I can’t quell Ravi’s fears and I can’t change the president’s mind. But I can mobilize my own community, stand up for causes that feel just, and teach my children the value of doing so.

So when she saw her father rush out after havdalah on a Saturday night to protest the president’s ban on Muslims from seven countries, she knows I’ll bring my tallis, my prayer shawl, because that’s what her tati does.

And when her mother explains to her that she’ll be taking the kids to a rally for refugee’s rights at the State of Liberty this Sunday, Ravi is learning to engage intellectually.

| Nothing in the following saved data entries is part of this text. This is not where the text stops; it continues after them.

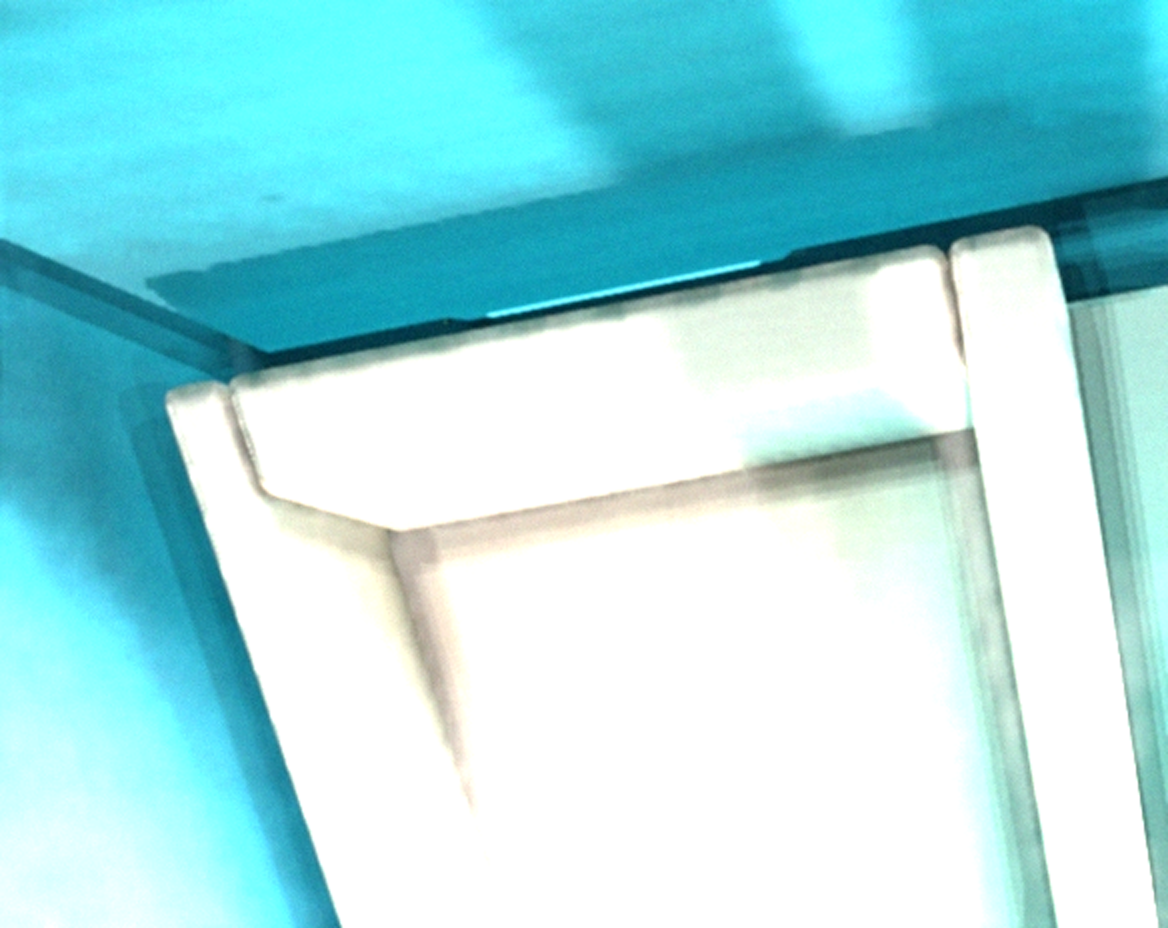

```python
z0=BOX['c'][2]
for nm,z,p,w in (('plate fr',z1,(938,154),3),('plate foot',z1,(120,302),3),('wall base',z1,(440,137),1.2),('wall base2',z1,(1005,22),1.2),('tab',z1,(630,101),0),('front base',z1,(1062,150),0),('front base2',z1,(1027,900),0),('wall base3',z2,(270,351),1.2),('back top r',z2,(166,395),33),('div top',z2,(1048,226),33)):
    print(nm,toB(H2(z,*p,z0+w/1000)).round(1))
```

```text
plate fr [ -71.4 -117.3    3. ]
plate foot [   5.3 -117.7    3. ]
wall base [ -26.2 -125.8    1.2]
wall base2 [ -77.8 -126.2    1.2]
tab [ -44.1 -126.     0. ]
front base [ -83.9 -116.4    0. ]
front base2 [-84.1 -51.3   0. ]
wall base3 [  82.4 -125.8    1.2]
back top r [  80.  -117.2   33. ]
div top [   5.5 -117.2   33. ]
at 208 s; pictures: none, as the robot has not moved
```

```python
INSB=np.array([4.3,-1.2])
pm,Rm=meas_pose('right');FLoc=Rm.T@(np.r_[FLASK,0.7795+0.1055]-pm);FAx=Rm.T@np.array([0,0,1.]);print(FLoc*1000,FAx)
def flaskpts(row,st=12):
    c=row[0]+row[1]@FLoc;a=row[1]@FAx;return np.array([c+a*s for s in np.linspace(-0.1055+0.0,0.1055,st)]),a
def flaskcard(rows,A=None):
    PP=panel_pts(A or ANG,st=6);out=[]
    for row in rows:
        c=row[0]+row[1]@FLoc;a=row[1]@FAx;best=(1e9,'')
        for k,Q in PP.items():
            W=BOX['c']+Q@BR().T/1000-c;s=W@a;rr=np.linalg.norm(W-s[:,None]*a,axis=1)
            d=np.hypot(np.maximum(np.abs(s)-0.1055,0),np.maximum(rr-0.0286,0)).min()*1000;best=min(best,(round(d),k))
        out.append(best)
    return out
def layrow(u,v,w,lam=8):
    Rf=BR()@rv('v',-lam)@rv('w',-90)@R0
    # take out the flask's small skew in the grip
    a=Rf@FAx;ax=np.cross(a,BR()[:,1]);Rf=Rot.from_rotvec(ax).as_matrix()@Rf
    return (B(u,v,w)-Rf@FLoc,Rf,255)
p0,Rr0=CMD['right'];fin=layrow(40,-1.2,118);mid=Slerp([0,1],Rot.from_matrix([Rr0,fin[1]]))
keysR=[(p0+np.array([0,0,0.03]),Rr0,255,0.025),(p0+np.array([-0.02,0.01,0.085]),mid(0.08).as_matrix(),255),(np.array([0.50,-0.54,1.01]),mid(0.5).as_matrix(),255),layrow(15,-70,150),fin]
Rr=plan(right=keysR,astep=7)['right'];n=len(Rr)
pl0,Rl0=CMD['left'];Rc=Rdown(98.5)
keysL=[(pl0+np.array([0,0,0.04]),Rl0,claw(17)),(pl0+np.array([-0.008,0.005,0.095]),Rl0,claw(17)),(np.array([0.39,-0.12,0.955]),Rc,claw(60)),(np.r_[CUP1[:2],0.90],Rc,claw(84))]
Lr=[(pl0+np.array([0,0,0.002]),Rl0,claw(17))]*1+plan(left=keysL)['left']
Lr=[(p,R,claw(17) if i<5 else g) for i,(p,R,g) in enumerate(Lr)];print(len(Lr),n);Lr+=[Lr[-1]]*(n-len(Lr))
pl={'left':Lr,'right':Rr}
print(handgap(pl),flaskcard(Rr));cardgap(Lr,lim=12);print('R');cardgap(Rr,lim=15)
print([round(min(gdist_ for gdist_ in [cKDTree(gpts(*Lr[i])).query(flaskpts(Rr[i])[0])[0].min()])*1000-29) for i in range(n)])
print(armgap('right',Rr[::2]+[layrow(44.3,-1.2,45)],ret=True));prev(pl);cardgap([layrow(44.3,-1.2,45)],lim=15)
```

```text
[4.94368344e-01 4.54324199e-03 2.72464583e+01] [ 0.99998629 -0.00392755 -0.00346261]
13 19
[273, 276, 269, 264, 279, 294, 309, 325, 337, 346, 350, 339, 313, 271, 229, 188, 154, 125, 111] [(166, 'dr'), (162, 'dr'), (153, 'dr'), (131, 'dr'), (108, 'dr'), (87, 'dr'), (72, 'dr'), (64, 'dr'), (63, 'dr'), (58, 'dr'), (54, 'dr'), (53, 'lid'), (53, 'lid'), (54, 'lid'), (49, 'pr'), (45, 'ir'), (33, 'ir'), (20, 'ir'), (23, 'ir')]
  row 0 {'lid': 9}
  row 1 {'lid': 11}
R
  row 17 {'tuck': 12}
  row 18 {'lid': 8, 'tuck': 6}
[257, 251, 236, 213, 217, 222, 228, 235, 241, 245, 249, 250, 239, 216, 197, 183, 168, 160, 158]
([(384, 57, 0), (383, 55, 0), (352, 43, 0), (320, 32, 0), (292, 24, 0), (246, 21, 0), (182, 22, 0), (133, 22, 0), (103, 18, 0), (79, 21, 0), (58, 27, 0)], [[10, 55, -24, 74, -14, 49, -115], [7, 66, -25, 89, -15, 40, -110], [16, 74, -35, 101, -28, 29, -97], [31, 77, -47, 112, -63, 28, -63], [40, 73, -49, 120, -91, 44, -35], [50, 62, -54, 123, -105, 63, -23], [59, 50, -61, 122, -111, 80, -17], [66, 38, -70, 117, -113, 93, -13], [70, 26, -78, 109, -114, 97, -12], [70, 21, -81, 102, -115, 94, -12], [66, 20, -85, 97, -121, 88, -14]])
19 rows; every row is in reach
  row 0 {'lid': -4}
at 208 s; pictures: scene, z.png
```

Protests and vigils shake us out of our routine and have the potential to serve as memory markers for kids. At the very, very least, we know for ourselves that we’ll be able to answer our daughter and son one day when they ask us, “Where were you when the president tried to keep out an entire religion from the United States?”

We’ll be able to answer, “We were protesting, Ravi, with you.”